Twisted Metal: Head-On: Extra Twisted Edition Review - The Next Level

Game Profile

PlayStation 2
Release date:
February 5, 2008
Eat Sleep Play

Twisted Metal: Head-On: Extra Twisted Edition

Strap in for one interesting ride (complementary cheese included).

Review by Valerie Hilgenfeldt (Email)
April 25th 2008

Twisted Metal: Head-On: Extra Twisted Edition was my baptism by fire, missiles, and explosions. You see, though I've known about the iconic Sweet Tooth, I'd never before taken a spin in his mangled ice cream truck. Because of Twisted Edition's additional content and the series' dedicated fans, I felt it was time to see what I'd been missing.

Outside of Head-On and the bonus levels of Lost, the aforementioned extras are great for Metal fans and greenhorns like me. As a newbie, I looked to them for enlightenment (and entertainment). A lengthy interview with the series' passionate creators brought me up to speed, and inspired me to respect their work. According to them, their games were simple and pure, and too many titles nowadays are not; the latter is true, but I wanted to find out if they were right about the former.

Appropriately honoring their creators, the four complete Lost arenas are both fun and well-designed, making up for their lackluster textures with fantastic architecture.

If you're unfamiliar with Twisted Metal, it can be loosely described as a third-person shooter with cars. You and your opponents face off in a relatively spacious map, which is adorned with secret hallways and power-ups. There's no track to follow, no laps to care about; it's all about drawing blood. A derby-style mash-up can tickle almost anyone's barbarian sensibilities, but that concept alone doesn't give the Twisted Edition a free ride through modern skepticism.

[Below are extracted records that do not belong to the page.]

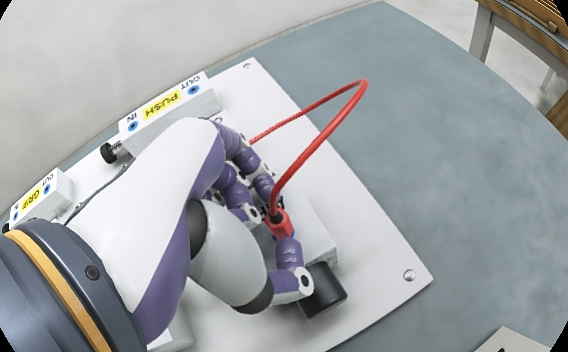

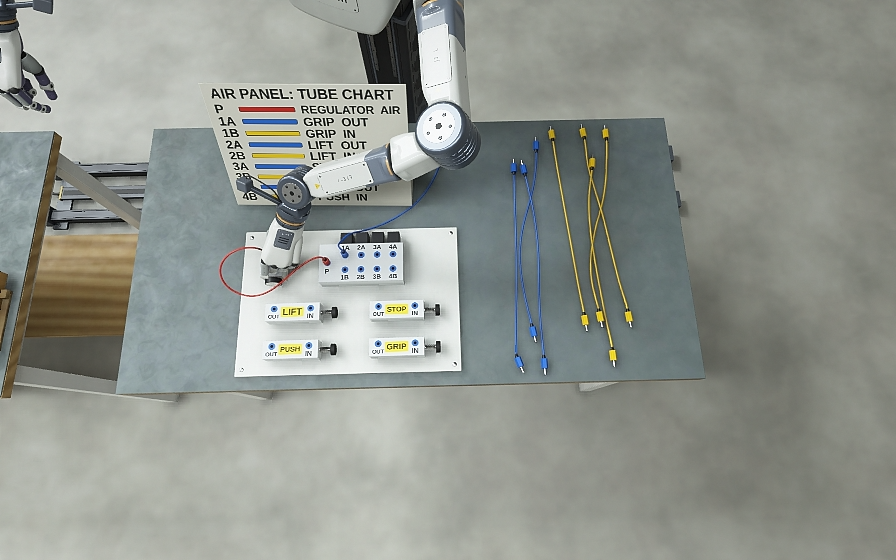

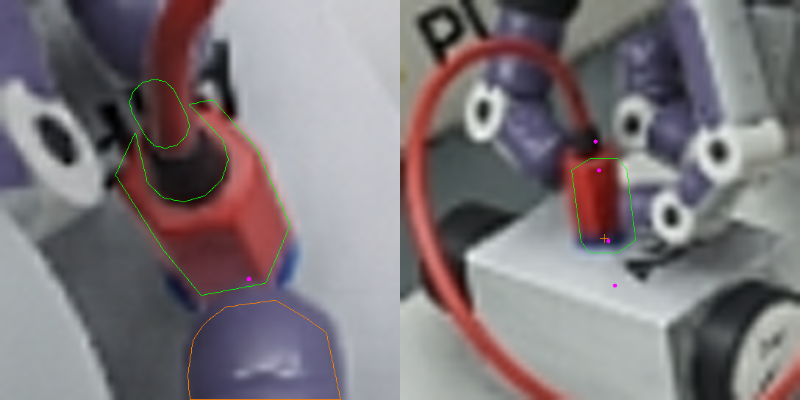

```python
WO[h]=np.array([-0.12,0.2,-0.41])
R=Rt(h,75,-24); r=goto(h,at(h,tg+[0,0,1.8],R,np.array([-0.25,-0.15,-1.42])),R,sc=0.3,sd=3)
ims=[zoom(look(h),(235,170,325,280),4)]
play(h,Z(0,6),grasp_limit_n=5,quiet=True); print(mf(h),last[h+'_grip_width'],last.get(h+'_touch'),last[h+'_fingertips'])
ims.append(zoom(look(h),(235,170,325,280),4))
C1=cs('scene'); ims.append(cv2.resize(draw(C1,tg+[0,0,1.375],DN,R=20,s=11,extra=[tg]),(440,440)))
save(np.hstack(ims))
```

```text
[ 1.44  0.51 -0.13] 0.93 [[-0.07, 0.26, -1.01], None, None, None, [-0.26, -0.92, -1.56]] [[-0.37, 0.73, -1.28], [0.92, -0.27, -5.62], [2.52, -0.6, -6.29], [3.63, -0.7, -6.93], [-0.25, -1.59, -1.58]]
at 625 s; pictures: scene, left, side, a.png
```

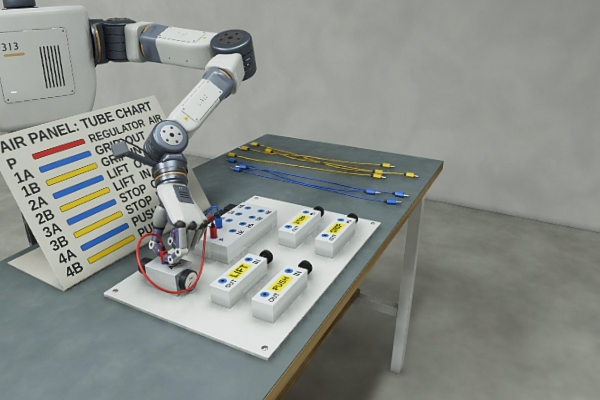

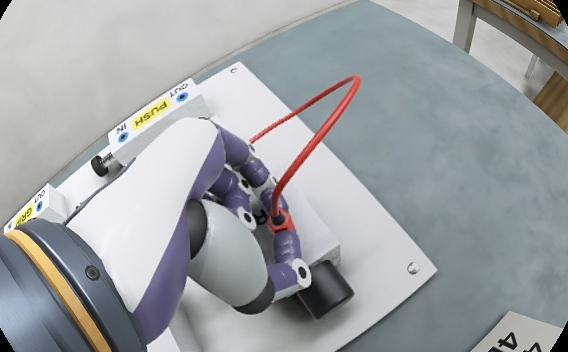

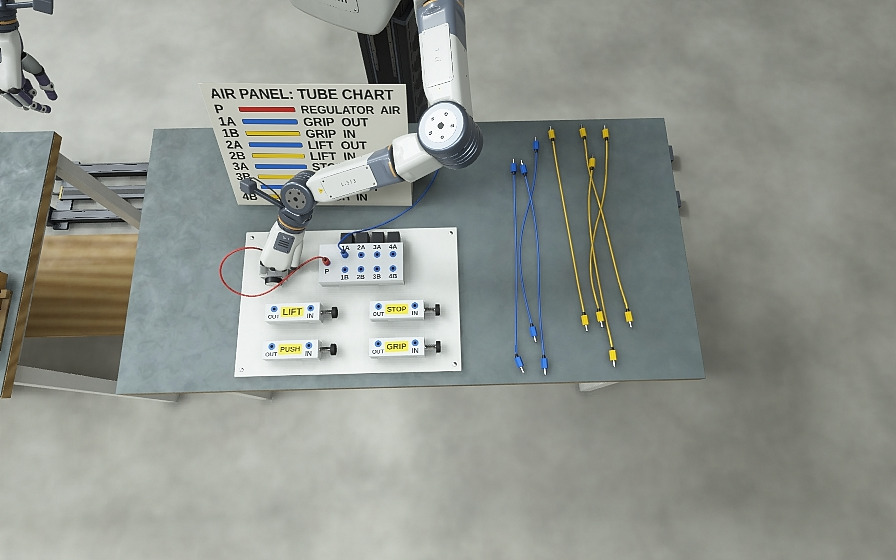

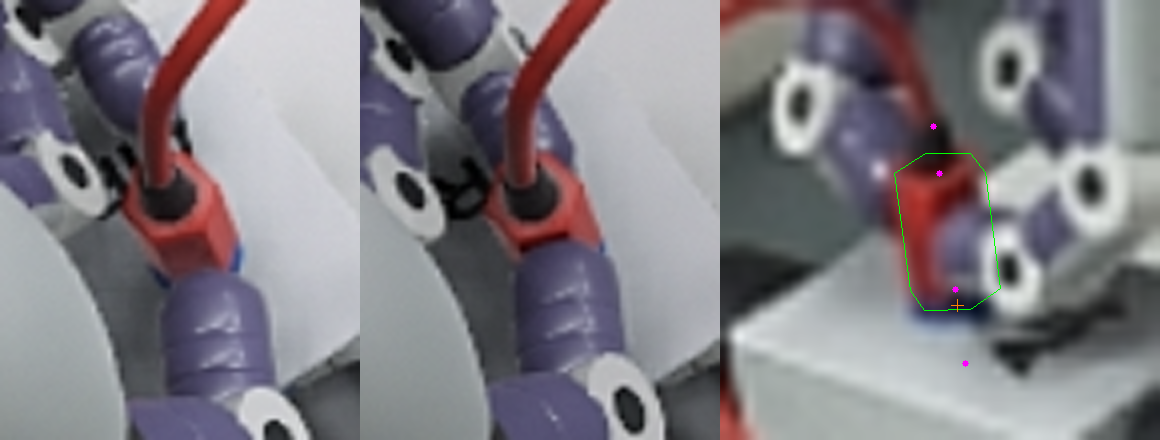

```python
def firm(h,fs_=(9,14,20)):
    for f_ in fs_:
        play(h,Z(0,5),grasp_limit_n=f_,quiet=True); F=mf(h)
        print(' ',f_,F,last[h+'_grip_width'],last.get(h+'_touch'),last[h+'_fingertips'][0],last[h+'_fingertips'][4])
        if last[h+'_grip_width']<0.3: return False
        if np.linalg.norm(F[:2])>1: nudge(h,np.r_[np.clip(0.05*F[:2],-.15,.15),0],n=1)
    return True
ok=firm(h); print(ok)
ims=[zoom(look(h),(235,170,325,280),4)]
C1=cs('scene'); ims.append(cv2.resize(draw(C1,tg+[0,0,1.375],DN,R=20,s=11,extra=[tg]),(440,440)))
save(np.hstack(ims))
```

My newfound appreciation for SingleTrac's beloved creation didn't help me cotton on to its controls. At first, I pressed the X button to accelerate, and that was a mistake; it worked, but led me to swerving around recklessly. Since the shoulder buttons were used for weaponry, I searched the manual desperately for a means of taking turns tightly; accelerating with the left analog stick was the solution. Evidently, that was the classic means of control, and only the PSP release of Head-On ever displaced it, but no in-game tutorial forced me to read that for myself. Oh, such woe!

That brought Head-On's intentional simplicity back into the open, right alongside its archaic graphics. During the early PlayStation years, bare-bones HUDs and text menus were acceptable, but three-dimensional gaming has come a long way. The same can't be said for Head-On, which practically comes right out of 1995. Sometimes the artificial intelligence acts just as dated, and it's painfully apparent on the easiest difficulty settings, even though you're struggling with a vehicle that drives like a shopping cart.

Interestingly, the levels of Twisted Metal: Lost weren't such wide-open exposés on the AI's failings. The dramatic, true story behind Twisted Metal: Black 2's cancellation is ironically fitting, considering the grim world that this fictional contest exists in, and how its winners are usually rewarded. (See the corny, live-action endings from the original Twisted Metal if you don't know anything about the competition, and savor their cheesy flavor.)

Appropriately honoring their creators, the four complete Lost arenas are both fun and well-designed, making up for their lackluster textures with fantastic architecture. They're not as unnecessarily open as Head-On's levels, which intensifies everything, yet if you love exploring, there's plenty to see.

You can have even more fun in either game by cruising along with a friend, but this iteration of Head-On shamefully reduces the amount of multiplayer participants to two. The lack of internet play is sadder still, since Twisted Metal has been online several times before, and a human foe will always give you a greater challenge (unless they're using the X button to get around).

If you're tempted to rip through Twisted Metal: Head-On: Extra Twisted Edition's multiple courses, tantalizing bonus content, or both, keep in mind that it's not for everyone. The purity of its offerings are damaged by their unsophisticated controls and very basic appearance. Anyone craving a smash-'em-up that's darker than Mario Kart may find something enjoyable, but they won't find the Nintendo racer's polish (though they will find a dirtier, sinister sort of beast). While I had an all right time, I'll try the upcoming installation on the PS3 before I consider joining the fandom.